Apply environment variables sourced from a env.json
in the current working directory. This is a port of the coreybutler/localenvironment Node.js module.
Install
This is a module, so you may be able to just include it in your app via a standard import:
import "github.com/coreybutler/go-localenvironment"
Alternatively, you should be able to use go get
:
go get github.com/coreybutler/go-localenvironment
This package enables a lightweight approach to environment management within an application. It will look for a file called env.json
. If the file exists, each key is added as as an environment variable, accessible via the os.Getenv method. If the file does not exist, it is silently ignored.
Consider the following directory contents:
> dir
- env.json
- main.exe (or whatever executable you generate with `go build`)
env.json
{
"MY_API_KEY": "12345"
}
main.go:
package main
import (
"os"
"log"
"github.com/coreybutler/go-localenvironment"
)
func main() {
err := localenvironment.Apply() // Apply the env.json attributes to the environment variables.
if err != nil {
log.Printf("Error: %s", err)
}
apiKey := os.Getenv("MY_API_KEY")
log.Printf("My API key is %s.", apiKey)
}
Running main.exe
(or equivalent binary) will log My API key is 12345.
. The same Go app can be run in any directory, each with a different env.json
file, potentially yielding different results. It's also possible to change a value in the env.json
file, yielding a different result the next time the app is executed.
Variables applied by localenvironment are added to the environment. If MY_API_URL
is defined somewhere else, it will still be available whether localenvironment applies env.json
variables or not.
In the case of a conflicting variable, localenvironment will override existing values at runtime only. In the scenario where MY_API_KEY=abcde
is defined beforehand, the localenvironment variable will override the value of MY_API_KEY
(i.e. it will be 12345
).
This module automatically expands nested JSON properties (flattens attribute names).
For example:
{
"a": {
"b": {
"c": "something"
}
}
}
The data structure above would be flattened into an environment variable called A_B_C
, ith a value of something
.
It is possible to specify an alternative JSON file using the ApplyFile
method:
package main
import (
"os"
"log"
"github.com/coreybutler/go-localenvironment"
)
func main() {
err := localenvironment.ApplyFile("/path/to/config.json") // Apply your own attributes to the environment variables.
if err != nil {
log.Printf("Error: %s", err)
}
apiKey := os.Getenv("...")
}
While less common, there are circumstances where it is useful to apply more than one configuration to the environment variables. The ApplyFiles
method supports this.
package main
import (
"os"
"log"
"github.com/coreybutler/go-localenvironment"
)
func main() {
err := localenvironment.ApplyFiles(
"/path/to/config.json",
"/path/to/other.json"
) // Apply your own attributes to the environment variables.
if err != nil {
log.Printf("Error: %s", err)
}
apiKey := os.Getenv("...")
}
Building configurable systems can be more time consuming than necessary. Definimh environment variables in a JSON file can provide a smooth workflow and a flexible application. This allows every developer to tweak environment variables while working on their own local instance of the code, without having to write complicated build tooling to configure a bunch of environment variables.
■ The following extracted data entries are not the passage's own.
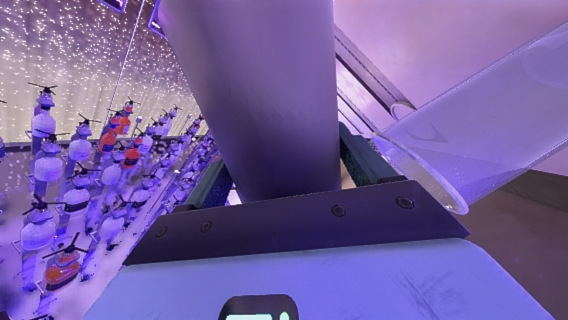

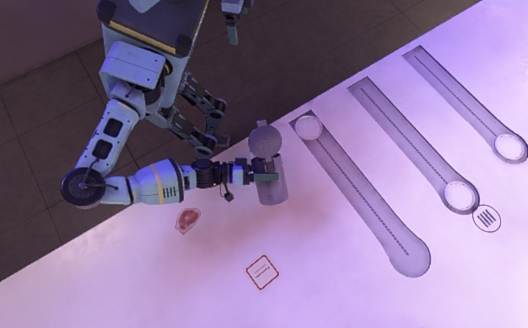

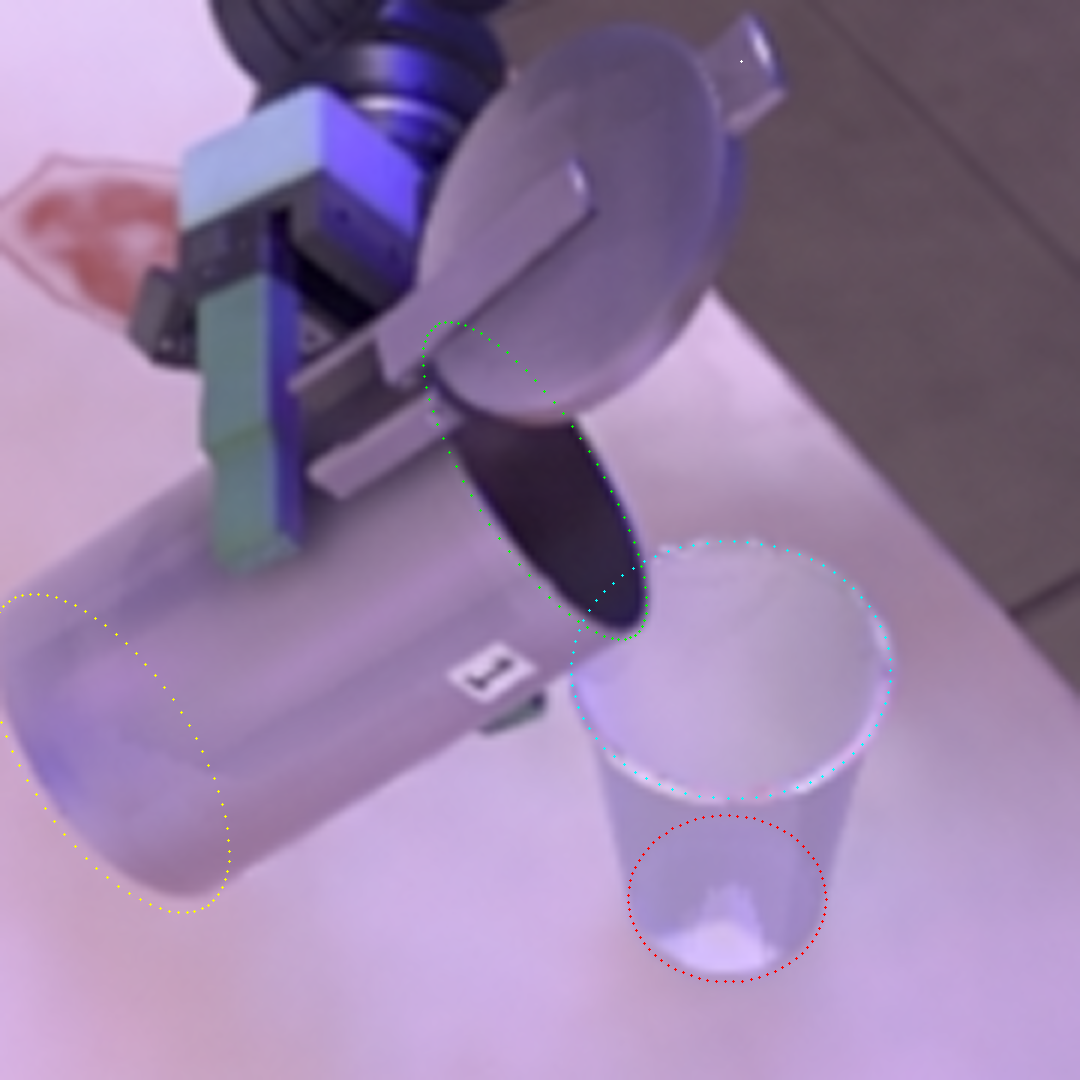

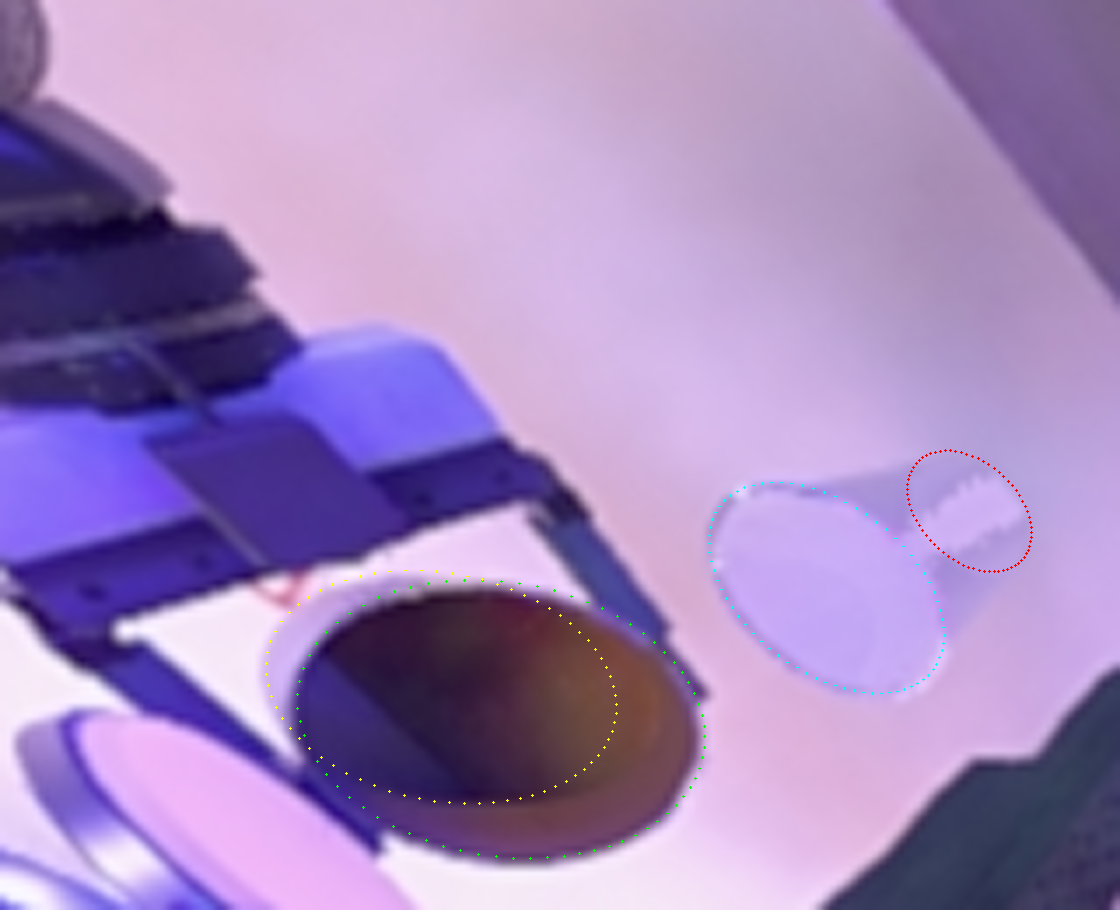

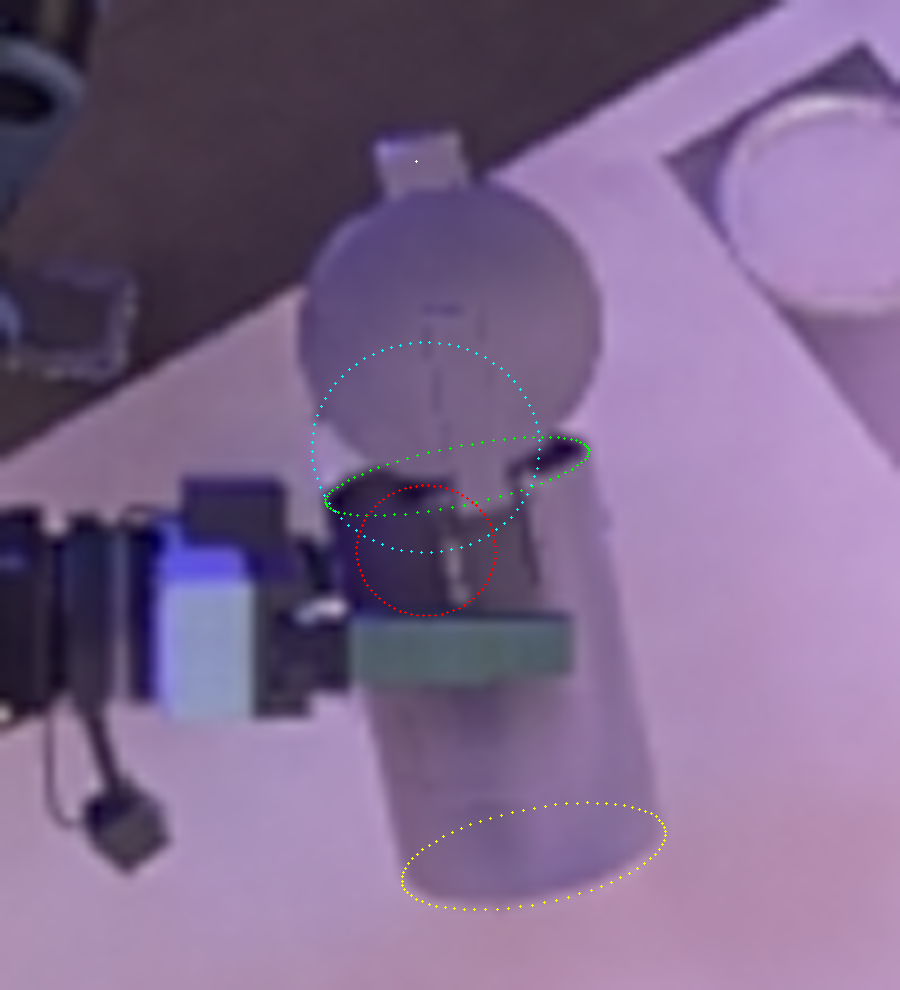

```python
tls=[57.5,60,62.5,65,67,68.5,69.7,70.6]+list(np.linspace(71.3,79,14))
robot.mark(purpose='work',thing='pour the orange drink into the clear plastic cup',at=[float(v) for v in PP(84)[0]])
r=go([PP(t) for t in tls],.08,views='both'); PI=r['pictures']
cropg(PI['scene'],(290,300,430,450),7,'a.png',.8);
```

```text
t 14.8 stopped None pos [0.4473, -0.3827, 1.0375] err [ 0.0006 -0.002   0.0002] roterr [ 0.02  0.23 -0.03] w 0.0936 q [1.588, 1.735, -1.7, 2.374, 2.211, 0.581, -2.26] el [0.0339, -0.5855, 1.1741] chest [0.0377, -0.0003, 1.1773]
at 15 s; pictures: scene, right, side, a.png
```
We use this pretty regularly when building applications that will ultimately run in Docker, as background daemons/services, and even command line tools. This also helps prevent publishing sensitive configuration information (like API keys and secrets).
There are also programs written that function differently if an environment variable exists. This module won't fire an error if it doesn't find the env.json
, so it's easy to manipulate the environment simply by commenting out some code or changing a file name.
Your mileage will vary, but we've found this to be much simpler than writing shell/batch files and other wrappers to manage environment variables, especially when there are a large number of variables.